Gilson notes that he works in “Christian work”, which is often esteemed in the eyes of believers. But, he says,
So does any other honest work. I’m deeply grateful for those who make chairs and carpets, who sell breakfast cereals and coffee, who deliver gasoline to service stations and hamburger patties to restaurants. Without such a community of co-creators, I’d be one cold and hungry blogger right now. There is something essentially good about the business of building a world with and for each other. It can go wrong, obviously, and when it does (unless it’s due to factors beyond anyone’s control), it’s a failure of stewardship: the effective and godly management of all that God has entrusted to us.
What Gilson further states is that the Stewardship Study Bible gets the idea of Christian stewardship right.

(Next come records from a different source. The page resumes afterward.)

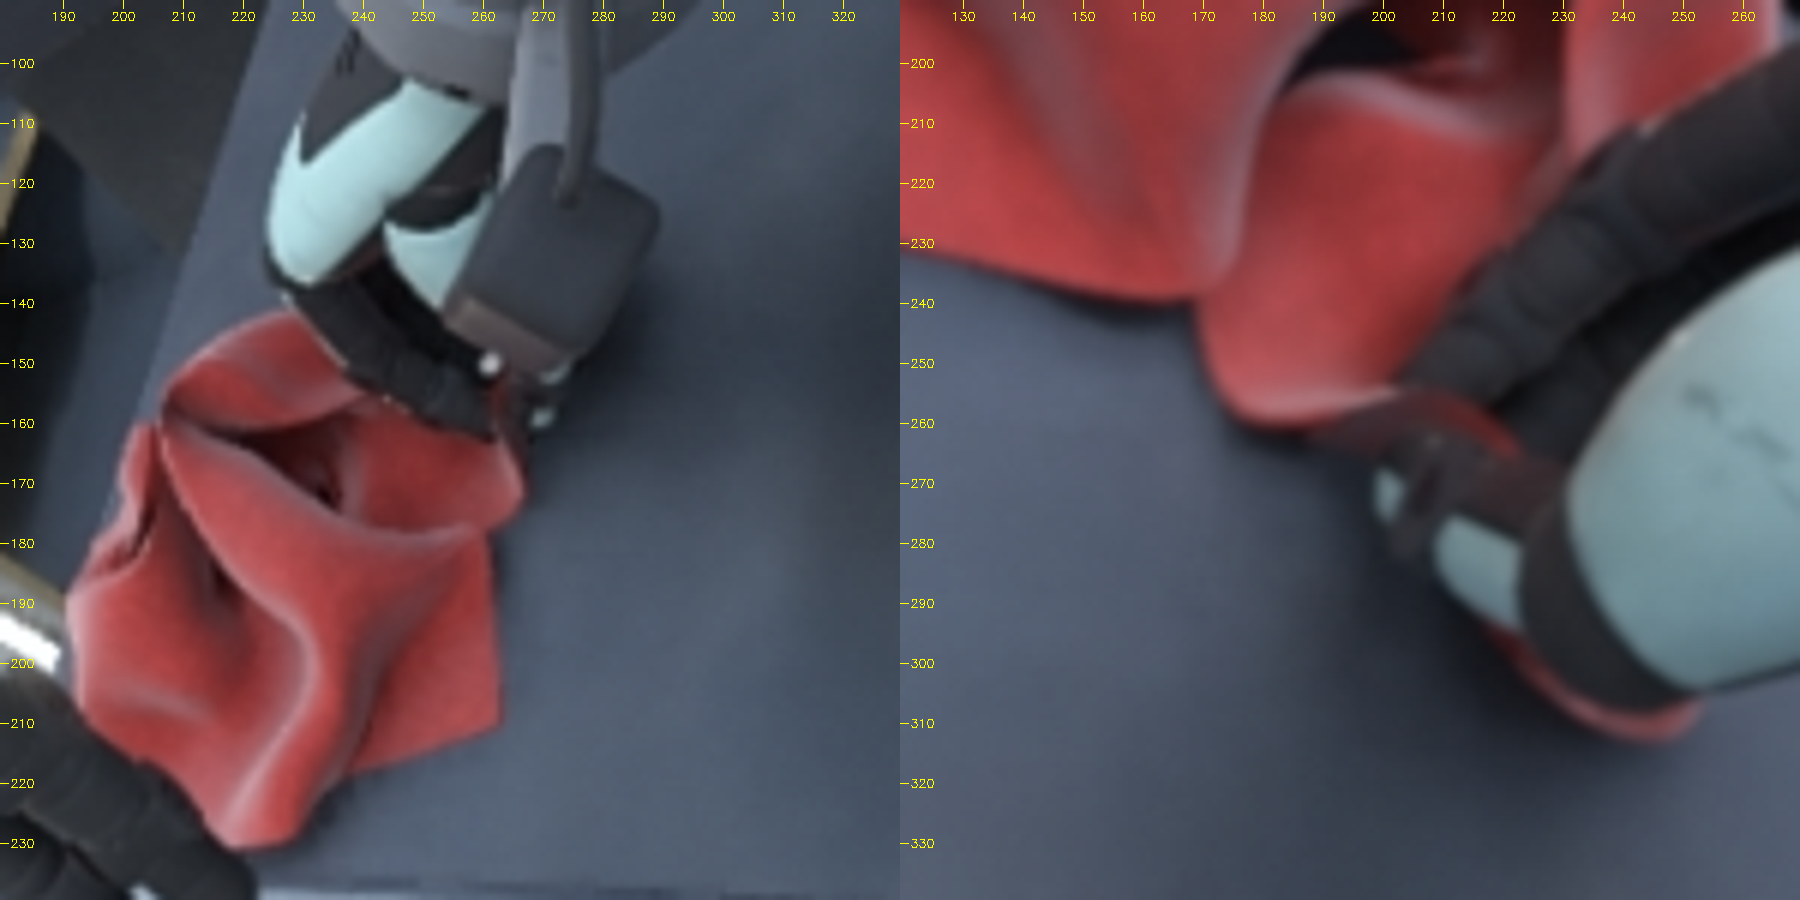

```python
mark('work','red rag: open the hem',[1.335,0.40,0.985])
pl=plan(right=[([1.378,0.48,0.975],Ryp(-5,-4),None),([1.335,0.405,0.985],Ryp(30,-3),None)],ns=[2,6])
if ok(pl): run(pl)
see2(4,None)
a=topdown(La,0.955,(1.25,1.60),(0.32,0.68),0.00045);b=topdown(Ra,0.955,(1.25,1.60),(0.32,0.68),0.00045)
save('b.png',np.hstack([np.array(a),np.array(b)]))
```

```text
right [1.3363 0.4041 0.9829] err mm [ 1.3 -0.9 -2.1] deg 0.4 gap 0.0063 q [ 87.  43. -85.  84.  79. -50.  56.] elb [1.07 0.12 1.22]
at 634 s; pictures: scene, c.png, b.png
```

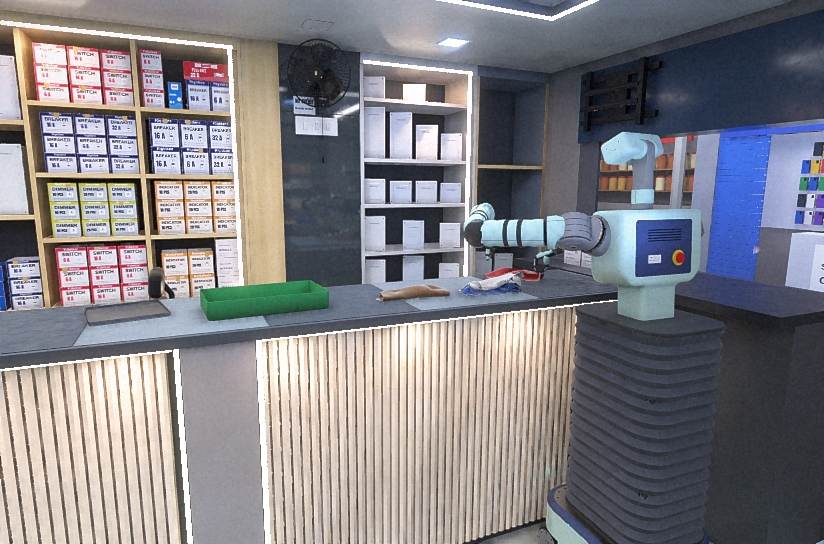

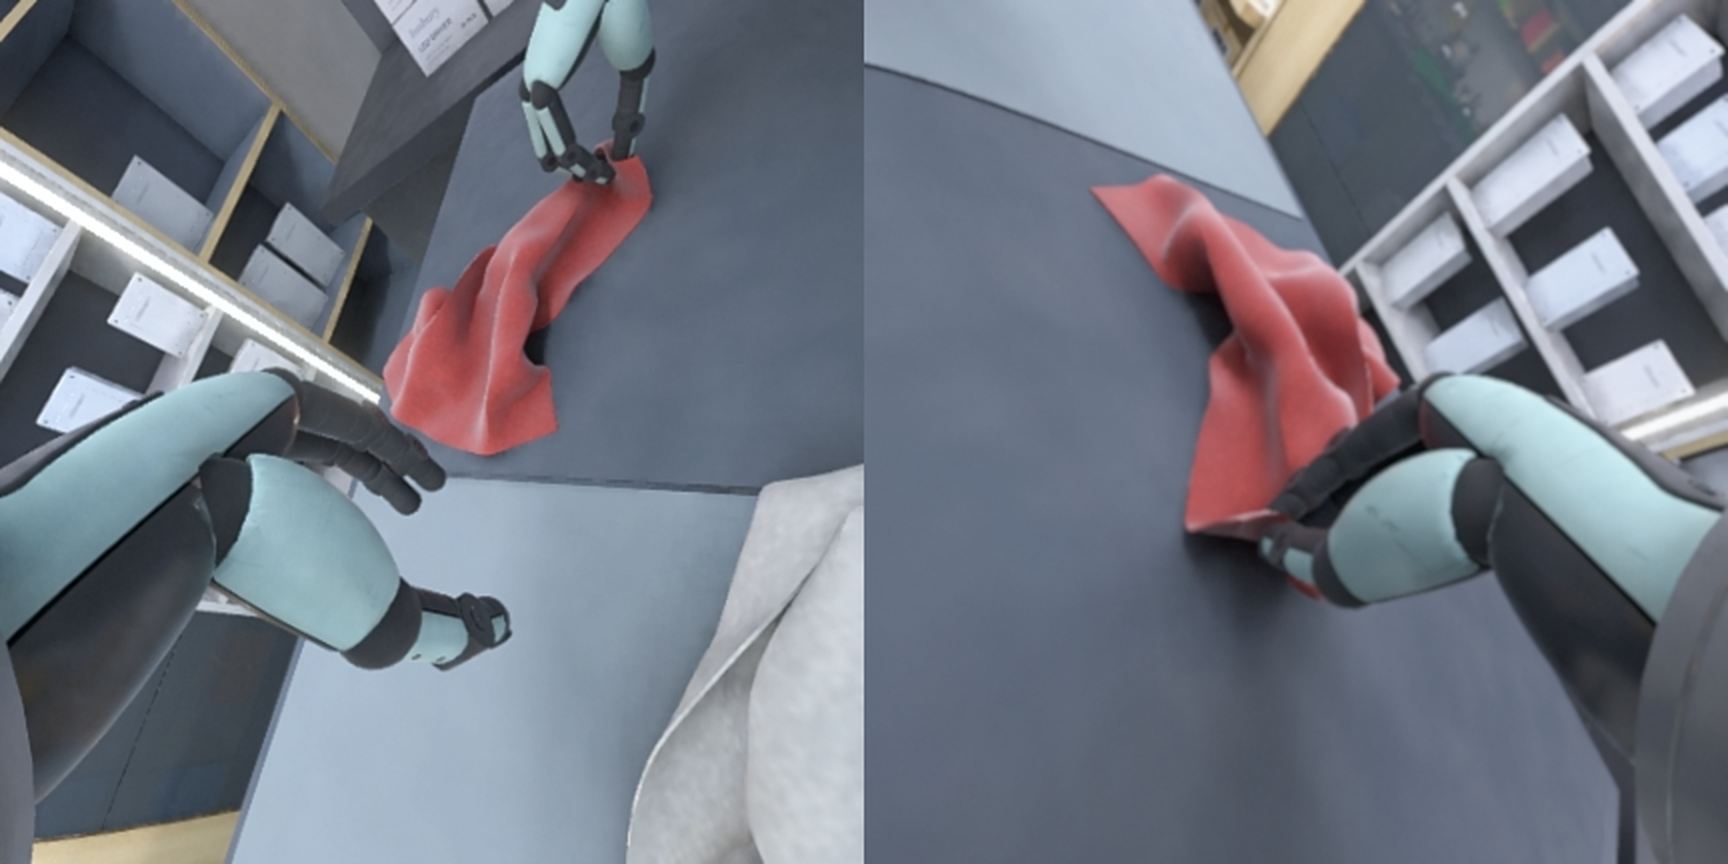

But it’s not only about work. It’s about creation care, serving the poor, creating beauty through art, guarding the truths entrusted to us, managing our finances, giving, receiving, and so much more. Stewardship extends into every aspect of life; it is the way we live our lives with the resources we have at hand. That’s why it’s a theme worthy of a study Bible.
I’ve read the books of Isaiah and 1 and 2 Thessalonians in the Stewardship Study Bible so far. To me it hits a sweet spot: its articles on stewardship are consistently relevant to the adjacent text, without commanding how that text must be interpreted. Dozens, maybe hundreds of authors are quoted in these articles, providing a wide range of of insight, all of it faithful to the intent and meaning of Scripture.
Is your view of stewardship an elevated one, or do you still think that there is work that God is not interested in?